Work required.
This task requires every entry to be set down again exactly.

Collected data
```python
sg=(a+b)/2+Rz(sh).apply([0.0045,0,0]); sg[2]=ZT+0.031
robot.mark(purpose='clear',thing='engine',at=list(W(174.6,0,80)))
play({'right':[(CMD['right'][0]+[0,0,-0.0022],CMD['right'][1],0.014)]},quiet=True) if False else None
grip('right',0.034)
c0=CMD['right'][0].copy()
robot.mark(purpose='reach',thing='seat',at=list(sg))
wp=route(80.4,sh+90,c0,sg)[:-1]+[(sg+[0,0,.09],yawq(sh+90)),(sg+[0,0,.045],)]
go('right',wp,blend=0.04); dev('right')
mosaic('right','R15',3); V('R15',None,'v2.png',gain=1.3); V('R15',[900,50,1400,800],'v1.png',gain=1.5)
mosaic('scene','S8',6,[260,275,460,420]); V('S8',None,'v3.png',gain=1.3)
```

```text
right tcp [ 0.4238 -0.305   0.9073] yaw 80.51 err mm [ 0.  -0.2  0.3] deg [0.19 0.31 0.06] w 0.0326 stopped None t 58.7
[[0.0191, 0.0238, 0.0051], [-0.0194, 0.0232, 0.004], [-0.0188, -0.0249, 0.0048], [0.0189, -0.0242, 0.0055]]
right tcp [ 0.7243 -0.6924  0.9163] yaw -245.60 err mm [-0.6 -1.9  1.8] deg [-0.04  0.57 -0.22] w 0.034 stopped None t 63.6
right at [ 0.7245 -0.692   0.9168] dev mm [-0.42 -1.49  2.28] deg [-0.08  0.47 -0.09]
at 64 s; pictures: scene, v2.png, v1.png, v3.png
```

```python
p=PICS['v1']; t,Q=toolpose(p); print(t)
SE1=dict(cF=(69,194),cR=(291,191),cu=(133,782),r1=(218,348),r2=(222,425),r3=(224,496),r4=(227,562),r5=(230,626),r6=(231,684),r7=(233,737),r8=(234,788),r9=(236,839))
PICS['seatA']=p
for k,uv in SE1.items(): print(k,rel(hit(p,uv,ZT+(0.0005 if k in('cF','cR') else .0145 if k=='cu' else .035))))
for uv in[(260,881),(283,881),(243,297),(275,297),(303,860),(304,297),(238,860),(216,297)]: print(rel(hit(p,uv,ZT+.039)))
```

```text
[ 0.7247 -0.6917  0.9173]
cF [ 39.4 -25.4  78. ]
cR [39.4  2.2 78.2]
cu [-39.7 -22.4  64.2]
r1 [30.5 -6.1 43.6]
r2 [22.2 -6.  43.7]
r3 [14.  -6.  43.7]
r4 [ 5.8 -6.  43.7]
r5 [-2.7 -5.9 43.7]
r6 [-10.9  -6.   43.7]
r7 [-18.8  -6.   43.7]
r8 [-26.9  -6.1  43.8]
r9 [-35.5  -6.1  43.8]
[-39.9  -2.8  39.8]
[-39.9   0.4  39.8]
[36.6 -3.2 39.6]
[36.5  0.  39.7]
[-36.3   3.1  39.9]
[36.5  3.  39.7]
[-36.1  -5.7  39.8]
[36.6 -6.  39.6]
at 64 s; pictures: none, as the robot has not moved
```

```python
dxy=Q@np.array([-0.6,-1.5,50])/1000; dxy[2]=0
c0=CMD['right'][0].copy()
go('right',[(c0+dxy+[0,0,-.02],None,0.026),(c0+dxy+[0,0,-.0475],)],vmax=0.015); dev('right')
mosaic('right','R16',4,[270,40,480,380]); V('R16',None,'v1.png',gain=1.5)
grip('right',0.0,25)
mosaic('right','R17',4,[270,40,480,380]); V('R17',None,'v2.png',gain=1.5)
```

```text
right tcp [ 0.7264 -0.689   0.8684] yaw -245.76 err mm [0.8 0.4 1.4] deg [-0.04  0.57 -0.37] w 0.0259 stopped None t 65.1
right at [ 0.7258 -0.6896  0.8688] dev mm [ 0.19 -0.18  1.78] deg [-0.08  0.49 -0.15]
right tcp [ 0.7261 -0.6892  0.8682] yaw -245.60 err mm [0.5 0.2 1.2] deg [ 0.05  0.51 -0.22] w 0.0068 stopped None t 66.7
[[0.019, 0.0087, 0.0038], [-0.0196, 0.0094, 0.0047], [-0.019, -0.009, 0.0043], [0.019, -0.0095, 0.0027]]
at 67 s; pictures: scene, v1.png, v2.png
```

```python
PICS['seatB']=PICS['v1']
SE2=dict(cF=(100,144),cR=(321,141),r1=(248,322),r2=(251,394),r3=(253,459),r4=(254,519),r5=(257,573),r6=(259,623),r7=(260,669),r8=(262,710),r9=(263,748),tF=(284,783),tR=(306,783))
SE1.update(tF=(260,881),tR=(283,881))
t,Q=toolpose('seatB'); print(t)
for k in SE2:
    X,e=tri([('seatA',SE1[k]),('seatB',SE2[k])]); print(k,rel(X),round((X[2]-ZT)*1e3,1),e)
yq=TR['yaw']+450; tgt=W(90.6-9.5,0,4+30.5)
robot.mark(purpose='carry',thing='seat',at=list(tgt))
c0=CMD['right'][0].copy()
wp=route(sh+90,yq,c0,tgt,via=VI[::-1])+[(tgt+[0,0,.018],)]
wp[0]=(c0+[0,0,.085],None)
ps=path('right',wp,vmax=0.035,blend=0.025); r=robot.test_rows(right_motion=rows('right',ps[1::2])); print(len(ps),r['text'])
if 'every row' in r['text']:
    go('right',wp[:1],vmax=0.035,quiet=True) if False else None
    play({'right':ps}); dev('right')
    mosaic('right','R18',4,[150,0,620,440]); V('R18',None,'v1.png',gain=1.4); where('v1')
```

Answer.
```python
sg=(a+b)/2+Rz(sh).apply([0.0045,0,0]); sg[2]=ZT+0.031
robot.mark(purpose='clear',thing='engine',at=list(W(174.6,0,80)))
play({'right':[(CMD['right'][0]+[0,0,-0.0022],CMD['right'][1],0.014)]},quiet=True) if False else None
grip('right',0.034)
c0=CMD['right'][0].copy()
robot.mark(purpose='reach',thing='seat',at=list(sg))
wp=route(80.4,sh+90,c0,sg)[:-1]+[(sg+[0,0,.09],yawq(sh+90)),(sg+[0,0,.045],)]
go('right',wp,blend=0.04); dev('right')
mosaic('right','R15',3); V('R15',None,'v2.png',gain=1.3); V('R15',[900,50,1400,800],'v1.png',gain=1.5)
mosaic('scene','S8',6,[260,275,460,420]); V('S8',None,'v3.png',gain=1.3)
```

```text
right tcp [ 0.4238 -0.305   0.9073] yaw 80.51 err mm [ 0.  -0.2  0.3] deg [0.19 0.31 0.06] w 0.0326 stopped None t 58.7
[[0.0191, 0.0238, 0.0051], [-0.0194, 0.0232, 0.004], [-0.0188, -0.0249, 0.0048], [0.0189, -0.0242, 0.0055]]
right tcp [ 0.7243 -0.6924  0.9163] yaw -245.60 err mm [-0.6 -1.9  1.8] deg [-0.04  0.57 -0.22] w 0.034 stopped None t 63.6
right at [ 0.7245 -0.692   0.9168] dev mm [-0.42 -1.49  2.28] deg [-0.08  0.47 -0.09]
at 64 s; pictures: scene, v2.png, v1.png, v3.png
```

```python
p=PICS['v1']; t,Q=toolpose(p); print(t)
SE1=dict(cF=(69,194),cR=(291,191),cu=(133,782),r1=(218,348),r2=(222,425),r3=(224,496),r4=(227,562),r5=(230,626),r6=(231,684),r7=(233,737),r8=(234,788),r9=(236,839))
PICS['seatA']=p
for k,uv in SE1.items(): print(k,rel(hit(p,uv,ZT+(0.0005 if k in('cF','cR') else .0145 if k=='cu' else .035))))
for uv in[(260,881),(283,881),(243,297),(275,297),(303,860),(304,297),(238,860),(216,297)]: print(rel(hit(p,uv,ZT+.039)))
```

```text
[ 0.7247 -0.6917  0.9173]
cF [ 39.4 -25.4  78. ]
cR [39.4  2.2 78.2]
cu [-39.7 -22.4  64.2]
r1 [30.5 -6.1 43.6]
r2 [22.2 -6.  43.7]
r3 [14.  -6.  43.7]
r4 [ 5.8 -6.  43.7]
r5 [-2.7 -5.9 43.7]
r6 [-10.9  -6.   43.7]
r7 [-18.8  -6.   43.7]
r8 [-26.9  -6.1  43.8]
r9 [-35.5  -6.1  43.8]
[-39.9  -2.8  39.8]
[-39.9   0.4  39.8]
[36.6 -3.2 39.6]
[36.5  0.  39.7]
[-36.3   3.1  39.9]
[36.5  3.  39.7]
[-36.1  -5.7  39.8]
[36.6 -6.  39.6]
at 64 s; pictures: none, as the robot has not moved
```

```python
dxy=Q@np.array([-0.6,-1.5,50])/1000; dxy[2]=0
c0=CMD['right'][0].copy()
go('right',[(c0+dxy+[0,0,-.02],None,0.026),(c0+dxy+[0,0,-.0475],)],vmax=0.015); dev('right')
mosaic('right','R16',4,[270,40,480,380]); V('R16',None,'v1.png',gain=1.5)
grip('right',0.0,25)
mosaic('right','R17',4,[270,40,480,380]); V('R17',None,'v2.png',gain=1.5)
```

```text
right tcp [ 0.7264 -0.689   0.8684] yaw -245.76 err mm [0.8 0.4 1.4] deg [-0.04  0.57 -0.37] w 0.0259 stopped None t 65.1
right at [ 0.7258 -0.6896  0.8688] dev mm [ 0.19 -0.18  1.78] deg [-0.08  0.49 -0.15]
right tcp [ 0.7261 -0.6892  0.8682] yaw -245.60 err mm [0.5 0.2 1.2] deg [ 0.05  0.51 -0.22] w 0.0068 stopped None t 66.7
[[0.019, 0.0087, 0.0038], [-0.0196, 0.0094, 0.0047], [-0.019, -0.009, 0.0043], [0.019, -0.0095, 0.0027]]
at 67 s; pictures: scene, v1.png, v2.png
```

```python
PICS['seatB']=PICS['v1']
SE2=dict(cF=(100,144),cR=(321,141),r1=(248,322),r2=(251,394),r3=(253,459),r4=(254,519),r5=(257,573),r6=(259,623),r7=(260,669),r8=(262,710),r9=(263,748),tF=(284,783),tR=(306,783))
SE1.update(tF=(260,881),tR=(283,881))
t,Q=toolpose('seatB'); print(t)
for k in SE2:
    X,e=tri([('seatA',SE1[k]),('seatB',SE2[k])]); print(k,rel(X),round((X[2]-ZT)*1e3,1),e)
yq=TR['yaw']+450; tgt=W(90.6-9.5,0,4+30.5)
robot.mark(purpose='carry',thing='seat',at=list(tgt))
c0=CMD['right'][0].copy()
wp=route(sh+90,yq,c0,tgt,via=VI[::-1])+[(tgt+[0,0,.018],)]
wp[0]=(c0+[0,0,.085],None)
ps=path('right',wp,vmax=0.035,blend=0.025); r=robot.test_rows(right_motion=rows('right',ps[1::2])); print(len(ps),r['text'])
if 'every row' in r['text']:
    go('right',wp[:1],vmax=0.035,quiet=True) if False else None
    play({'right':ps}); dev('right')
    mosaic('right','R18',4,[150,0,620,440]); V('R18',None,'v1.png',gain=1.4); where('v1')
```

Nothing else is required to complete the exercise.